The plot is a common creature seen around the forums and pages of this jungle of a website, and it varies with each sighting. Some are long and involved, others are short and sweet. Still others may be so horribly out of whack that they curl up and die as Darwinism demands they should!

But in this dense jungle, we sometimes come across a rare creature that is a close relative of the plot. A curious little species called the subplot.

The subplot, unlike its more common cousin, is secondary and supporting to the actual sequence of events and may or may not actually be relevant to the story in its entirety. Typically, the subplot of a story ties in with a significant point of the main plot and wraps up around the climax of the story.

Subplots support ideas that will be necessary to understand the story, they give depth and background to characters and places. A subplot allows the reader to take a respite from the main events, and it fleshes out the author's world a little more.

Some good examples of subplots are seen almost every day in movies and books. For example, Peter Parker's infatuation with Mary Jane isn't the main idea of Spiderman, yet it develops on its own as the main story of Spiderman moves along. The main plot and the subplot influence one another; Peter uses his arachnid agility on more than one occasion to impress Mary Jane, and (every freaking time) at the climax of the main story, some villain uses Mary Jane against him.

In the Lord of the Rings, Aragorn's romance with Arwen is a subplot that has almost no effect on the actual story except to give Aragorn a happy ending at the resolution of Return of the King. And his personal soliloquies about his love for Arwen occur quite literally wherever they damn well want to!

In the newer Star Wars, C3PO and R2D2's little adventures serve as a subplot
Never mind, that's an example of pointless comedic relief in an action story. Comedic relief by itself is not a proper justification for a subplot unless there is story relevance.
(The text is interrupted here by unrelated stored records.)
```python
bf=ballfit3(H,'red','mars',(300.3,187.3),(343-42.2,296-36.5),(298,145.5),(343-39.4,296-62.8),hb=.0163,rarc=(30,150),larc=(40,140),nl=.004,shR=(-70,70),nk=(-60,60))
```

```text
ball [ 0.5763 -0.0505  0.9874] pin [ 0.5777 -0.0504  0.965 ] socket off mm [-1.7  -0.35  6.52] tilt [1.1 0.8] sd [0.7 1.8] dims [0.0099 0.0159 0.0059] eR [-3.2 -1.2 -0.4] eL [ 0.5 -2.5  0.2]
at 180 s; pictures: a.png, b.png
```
That's how it's done! It starts off as its own separate thread that gets woven into the fabric of the main plot! Subplots are about contrasting the main storyline. A romance in the middle of the rise of impending darkness. A personal crisis during a wedding. It's all about contrast.
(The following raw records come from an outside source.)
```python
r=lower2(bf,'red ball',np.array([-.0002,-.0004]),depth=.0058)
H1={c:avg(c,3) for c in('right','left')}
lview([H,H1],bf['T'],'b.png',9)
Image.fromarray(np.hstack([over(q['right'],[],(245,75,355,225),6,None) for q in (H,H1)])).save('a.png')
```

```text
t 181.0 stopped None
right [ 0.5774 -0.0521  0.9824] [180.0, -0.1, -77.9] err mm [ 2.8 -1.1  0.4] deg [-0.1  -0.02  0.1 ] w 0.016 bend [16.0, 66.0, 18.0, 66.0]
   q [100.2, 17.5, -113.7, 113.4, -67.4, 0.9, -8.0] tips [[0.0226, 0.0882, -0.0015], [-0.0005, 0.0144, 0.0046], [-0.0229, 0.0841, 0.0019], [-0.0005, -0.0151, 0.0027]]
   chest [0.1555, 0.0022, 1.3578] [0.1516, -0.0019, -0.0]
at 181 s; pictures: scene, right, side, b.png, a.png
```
Subplot scenes can occur anywhere in a storyline with no need for an excuse. And sometimes they can acceptably cut off with no excuse either. You can start a subplot in the first few sentences of your exposition and wrap it all up in the first lines of the rising action. Or you could start one during the high point of your climax and end it with the resolution! Or sometimes a subplot can span several thousand page novels without wrapping up until near the end.

In Robert Jordan's Wheel of Time series, a character by the name of Perrin Ayabara has a personal crisis about using an ax as a weapon. (Because axes are tools of only destruction, eventually he settles on a warhammer as his weapon, as hammers can both create and destroy.) That subplot took 10 books, each of them over a thousand pages long!
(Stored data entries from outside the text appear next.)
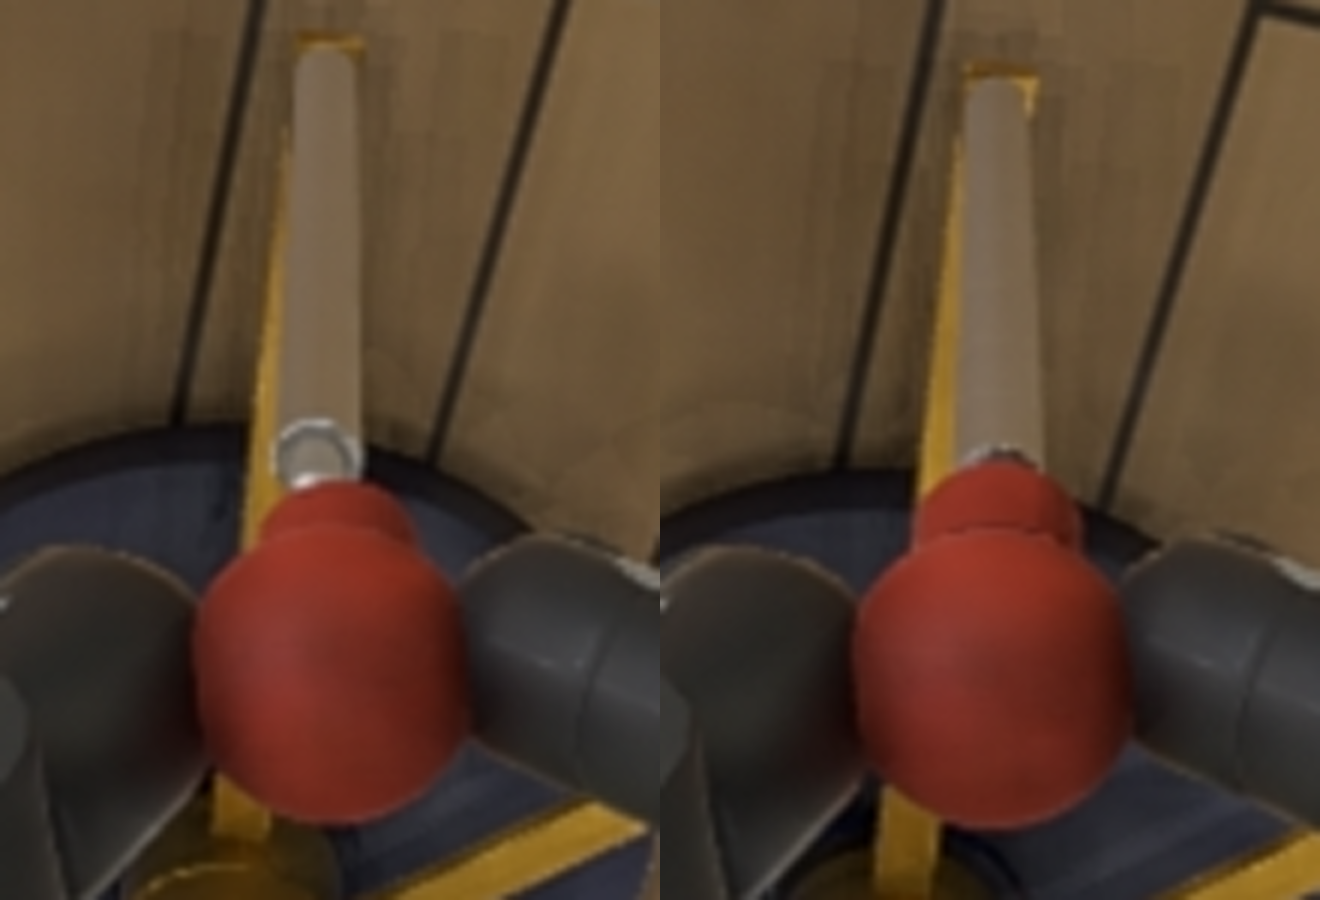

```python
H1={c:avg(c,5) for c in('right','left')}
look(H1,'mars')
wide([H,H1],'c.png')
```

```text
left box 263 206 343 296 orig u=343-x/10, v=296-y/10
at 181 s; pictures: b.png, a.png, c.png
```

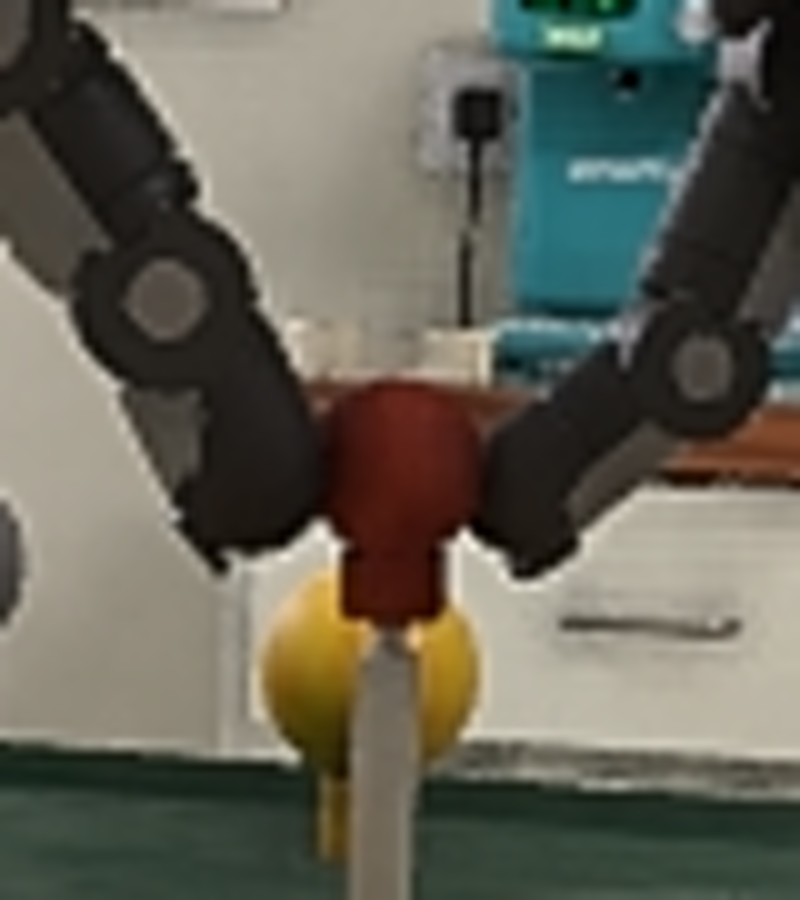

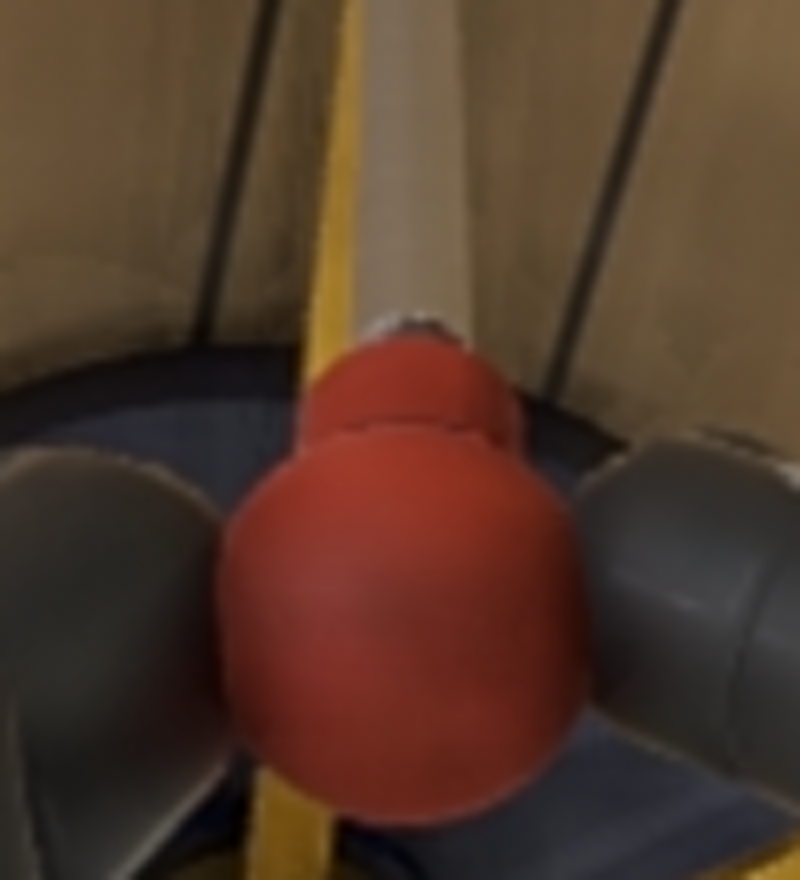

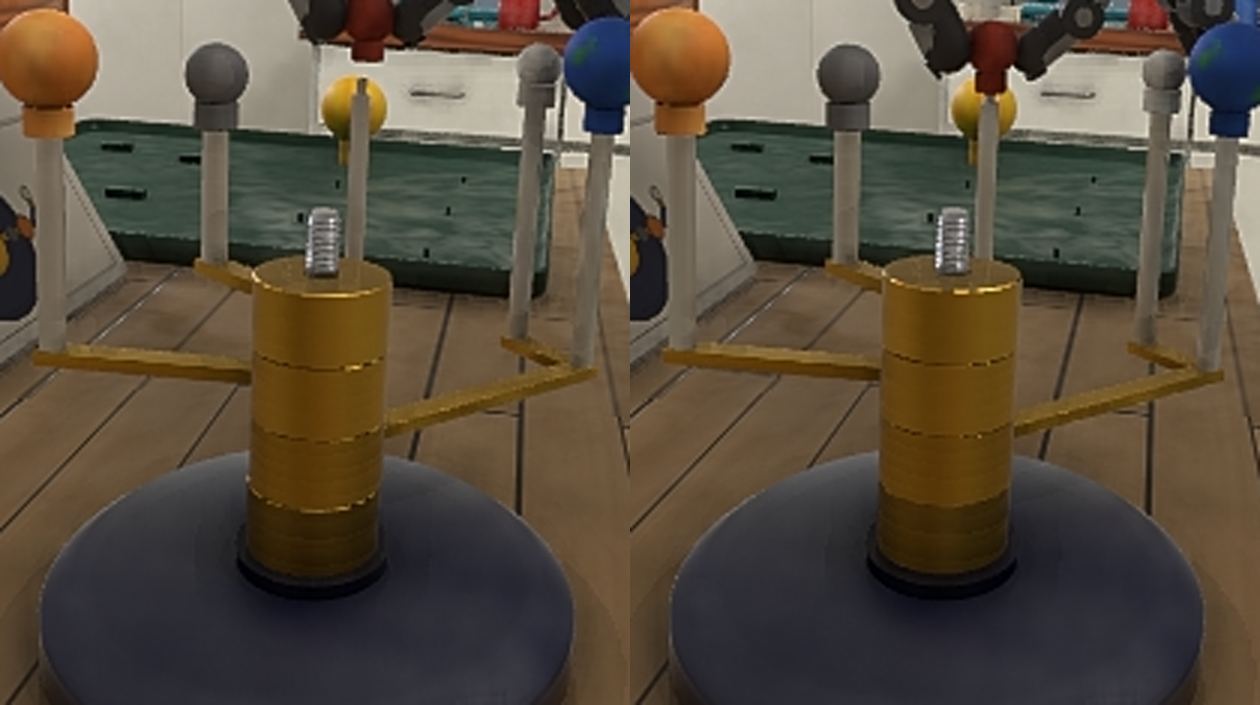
With subplots, the possibilities are endless! Like real thread, if you weave a few subplots into your longer stories, it makes the actual story stronger as a result!

573818

Thank you very much for that lecture. I'm planning to add one or more subplots in my new fic.

It will be awesome.

thks for the info.

Many thanks for the info, friend! :pinkiesmile:

But... Lord of the Rings' subplots.

Good stuff! It's much better to develop your secondary characters through sub-plots than wasting time giving them their own main story plots UNLESS they also greatly influence the protagonist.

Well, this looks great! Subplots seem cool.

What if I write a fic where the plot is actually a bunch of subplots woven together? :pinkiegasp:

BTW: I think one of the reasons I watch MLP is for the plots as well. (No, not the butts. My eyes just tend to wander a bit :pinkiecrazy:) Other than that, I was bored. :3

Maybe you could write a lecture about how to actually write subplots?